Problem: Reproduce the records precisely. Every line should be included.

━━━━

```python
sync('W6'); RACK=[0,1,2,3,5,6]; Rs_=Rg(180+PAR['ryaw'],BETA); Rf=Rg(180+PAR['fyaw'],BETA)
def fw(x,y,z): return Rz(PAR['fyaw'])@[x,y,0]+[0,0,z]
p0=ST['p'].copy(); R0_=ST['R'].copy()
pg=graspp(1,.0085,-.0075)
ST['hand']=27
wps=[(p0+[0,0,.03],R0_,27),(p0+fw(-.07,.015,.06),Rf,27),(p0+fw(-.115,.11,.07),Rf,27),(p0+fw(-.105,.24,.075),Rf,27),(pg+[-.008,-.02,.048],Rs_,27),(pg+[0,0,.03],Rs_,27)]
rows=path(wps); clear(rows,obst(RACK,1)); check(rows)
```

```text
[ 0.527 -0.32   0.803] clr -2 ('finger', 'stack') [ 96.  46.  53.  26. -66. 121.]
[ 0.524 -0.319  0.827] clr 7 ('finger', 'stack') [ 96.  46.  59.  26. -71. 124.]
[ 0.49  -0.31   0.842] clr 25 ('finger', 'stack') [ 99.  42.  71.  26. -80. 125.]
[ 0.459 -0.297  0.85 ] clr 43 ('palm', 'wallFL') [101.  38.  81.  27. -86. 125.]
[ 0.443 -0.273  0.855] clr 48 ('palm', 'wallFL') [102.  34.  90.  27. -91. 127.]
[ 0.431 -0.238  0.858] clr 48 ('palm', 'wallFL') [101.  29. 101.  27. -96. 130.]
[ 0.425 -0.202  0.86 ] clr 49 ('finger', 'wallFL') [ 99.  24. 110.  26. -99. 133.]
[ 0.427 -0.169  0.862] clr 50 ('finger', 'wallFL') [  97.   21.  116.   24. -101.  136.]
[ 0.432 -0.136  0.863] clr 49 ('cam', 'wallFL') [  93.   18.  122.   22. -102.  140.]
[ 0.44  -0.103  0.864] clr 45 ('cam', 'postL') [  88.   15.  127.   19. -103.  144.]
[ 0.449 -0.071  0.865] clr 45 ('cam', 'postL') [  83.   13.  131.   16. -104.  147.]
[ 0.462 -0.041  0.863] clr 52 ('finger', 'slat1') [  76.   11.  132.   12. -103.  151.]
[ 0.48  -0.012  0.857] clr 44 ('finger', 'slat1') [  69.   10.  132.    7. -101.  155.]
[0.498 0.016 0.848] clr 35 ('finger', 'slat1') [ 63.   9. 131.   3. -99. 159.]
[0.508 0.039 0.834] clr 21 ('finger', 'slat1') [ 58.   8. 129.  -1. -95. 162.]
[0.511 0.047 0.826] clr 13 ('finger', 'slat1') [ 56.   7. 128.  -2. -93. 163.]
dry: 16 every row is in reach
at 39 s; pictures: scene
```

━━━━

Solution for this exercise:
```python
sync('W6'); RACK=[0,1,2,3,5,6]; Rs_=Rg(180+PAR['ryaw'],BETA); Rf=Rg(180+PAR['fyaw'],BETA)
def fw(x,y,z): return Rz(PAR['fyaw'])@[x,y,0]+[0,0,z]
p0=ST['p'].copy(); R0_=ST['R'].copy()
pg=graspp(1,.0085,-.0075)
ST['hand']=27
wps=[(p0+[0,0,.03],R0_,27),(p0+fw(-.07,.015,.06),Rf,27),(p0+fw(-.115,.11,.07),Rf,27),(p0+fw(-.105,.24,.075),Rf,27),(pg+[-.008,-.02,.048],Rs_,27),(pg+[0,0,.03],Rs_,27)]
rows=path(wps); clear(rows,obst(RACK,1)); check(rows)
```

```text
[ 0.527 -0.32   0.803] clr -2 ('finger', 'stack') [ 96.  46.  53.  26. -66. 121.]
[ 0.524 -0.319  0.827] clr 7 ('finger', 'stack') [ 96.  46.  59.  26. -71. 124.]
[ 0.49  -0.31   0.842] clr 25 ('finger', 'stack') [ 99.  42.  71.  26. -80. 125.]
[ 0.459 -0.297  0.85 ] clr 43 ('palm', 'wallFL') [101.  38.  81.  27. -86. 125.]
[ 0.443 -0.273  0.855] clr 48 ('palm', 'wallFL') [102.  34.  90.  27. -91. 127.]
[ 0.431 -0.238  0.858] clr 48 ('palm', 'wallFL') [101.  29. 101.  27. -96. 130.]
[ 0.425 -0.202  0.86 ] clr 49 ('finger', 'wallFL') [ 99.  24. 110.  26. -99. 133.]
[ 0.427 -0.169  0.862] clr 50 ('finger', 'wallFL') [  97.   21.  116.   24. -101.  136.]
[ 0.432 -0.136  0.863] clr 49 ('cam', 'wallFL') [  93.   18.  122.   22. -102.  140.]
[ 0.44  -0.103  0.864] clr 45 ('cam', 'postL') [  88.   15.  127.   19. -103.  144.]
[ 0.449 -0.071  0.865] clr 45 ('cam', 'postL') [  83.   13.  131.   16. -104.  147.]
[ 0.462 -0.041  0.863] clr 52 ('finger', 'slat1') [  76.   11.  132.   12. -103.  151.]
[ 0.48  -0.012  0.857] clr 44 ('finger', 'slat1') [  69.   10.  132.    7. -101.  155.]
[0.498 0.016 0.848] clr 35 ('finger', 'slat1') [ 63.   9. 131.   3. -99. 159.]
[0.508 0.039 0.834] clr 21 ('finger', 'slat1') [ 58.   8. 129.  -1. -95. 162.]
[0.511 0.047 0.826] clr 13 ('finger', 'slat1') [ 56.   7. 128.  -2. -93. 163.]
dry: 16 every row is in reach
at 39 s; pictures: scene
```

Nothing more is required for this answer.